Thus, the protection of separate legal entity cannot be claimed in these cases and the limited liability of the shareholder becomes unlimited if he is engaged in these activities. The concept of “limited liability” restricts the liability of a shareholder to the nominal value of the shares held by him. If he has paid the entire amount which is payable towards his shares, he cannot be held liable for the debts of the company, even if he holds almost the entire share capital of the company. This rule, however, does not apply if the court lifts the corporate veil and finds the shareholder responsible for the wrongful act[20]. Not less recently, in the landmark judgment of Kapila Hingorani v State of Bihar[21], the Apex Court analysed the rights and liabilities of a company vis-à-vis the Fundamental rights and Human Rights of the individuals. The Court observed:

“A company incorporated under the Companies Act is a juristic person and has a distinct and separate entity vis-à-vis its shareholders. The corporate veil, however, can in certain situations be pierced or lifted. Whenever a corporate entity is abused for an unjust and inequitable purpose, the court would not hesitate to lift the veil and look into the realities so as to identify the persons who are guilty and liable thereof. The veil can indisputably be lifted when the corporate personality is found to be opposed to justice, convenience and interest of the revenue or workman or against public interest”. It has also been observed that a corporation deemed to be “State” within the meaning of Article 12 of the Constitution and acting as agency of the government, would be subject to the same limitations in the field of Constitutional or administrative law as the government itself, though in the eyes of law they would be distinct and independent legal entities[22].

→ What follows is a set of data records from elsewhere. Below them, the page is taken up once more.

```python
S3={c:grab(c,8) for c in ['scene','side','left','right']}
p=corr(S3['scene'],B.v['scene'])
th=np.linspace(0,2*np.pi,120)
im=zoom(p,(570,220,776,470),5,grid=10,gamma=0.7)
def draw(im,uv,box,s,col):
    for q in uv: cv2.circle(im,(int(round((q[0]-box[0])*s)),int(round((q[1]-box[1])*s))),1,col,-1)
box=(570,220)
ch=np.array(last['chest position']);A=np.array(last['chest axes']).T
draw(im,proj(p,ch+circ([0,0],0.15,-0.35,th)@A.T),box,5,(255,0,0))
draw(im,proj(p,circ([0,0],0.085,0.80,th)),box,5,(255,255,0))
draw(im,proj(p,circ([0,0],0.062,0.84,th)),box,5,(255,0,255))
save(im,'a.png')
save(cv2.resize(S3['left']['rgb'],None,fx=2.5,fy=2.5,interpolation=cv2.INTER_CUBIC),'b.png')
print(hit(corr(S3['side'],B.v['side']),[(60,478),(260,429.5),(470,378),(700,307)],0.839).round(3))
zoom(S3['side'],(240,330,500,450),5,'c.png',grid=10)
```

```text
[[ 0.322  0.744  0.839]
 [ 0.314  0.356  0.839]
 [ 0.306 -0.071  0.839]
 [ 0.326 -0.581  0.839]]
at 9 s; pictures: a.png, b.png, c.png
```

 IV. Liability under the IT Act, 2000

 The companies are expected to act within the framework of statutory laws. Thus, accountability and reasonableness requirements are safeguarded by affixing liability of the companies under almost all the statues that are enacted from time to time. It is ensured by incorporating a provision in the respective statue making the company liable for the wrong for which general public has also been made liable. For instance, under the environmental laws, taxation laws, etc the companies are also made liable for the respective wrong committed under these statutes. An interesting aspect of these provisions is that the language used in these statutes is virtually similar in all of them. This is a normal and well- acceptable practice, which is uniformly followed by the “legislature”. The degree of reasonableness and accountability is same in all these statues and hence while interpreting the provisions of a particular statute, support and aid can be taken of the judicial precedents given under other statutes.

For instance, Section 85(1) of the Information Technology Act, 2000 (IT Act, 2000) provides that where a person committing a contravention of any of the provisions of this Act or of any rule, direction or order made thereunder is a Company, every person who, at the time the contravention was committed, was in charge of, and was responsible to, the company for the conduct of business of the company as well as the company, shall be guilty of the contravention and shall be liable to be proceeded against and punished accordingly. The proviso to section 85 (1) provides that such person will not be liable for punishment if he proves that the contravention took place without his knowledge or that he exercised all due diligence to prevent such contravention. Section 85(2) provides that where a contravention of any of the provisions of this Act or of any rule, direction or order made thereunder has been committed by a company and it is proved that the contravention has taken place with the consent or connivance of, or is attributable to any neglect on the part of, any director, manager, secretary or other officer of the company, such director, manager, secretary or other officer shall also be deemed to be guilty of the contravention and shall be liable to be proceeded against and punished accordingly.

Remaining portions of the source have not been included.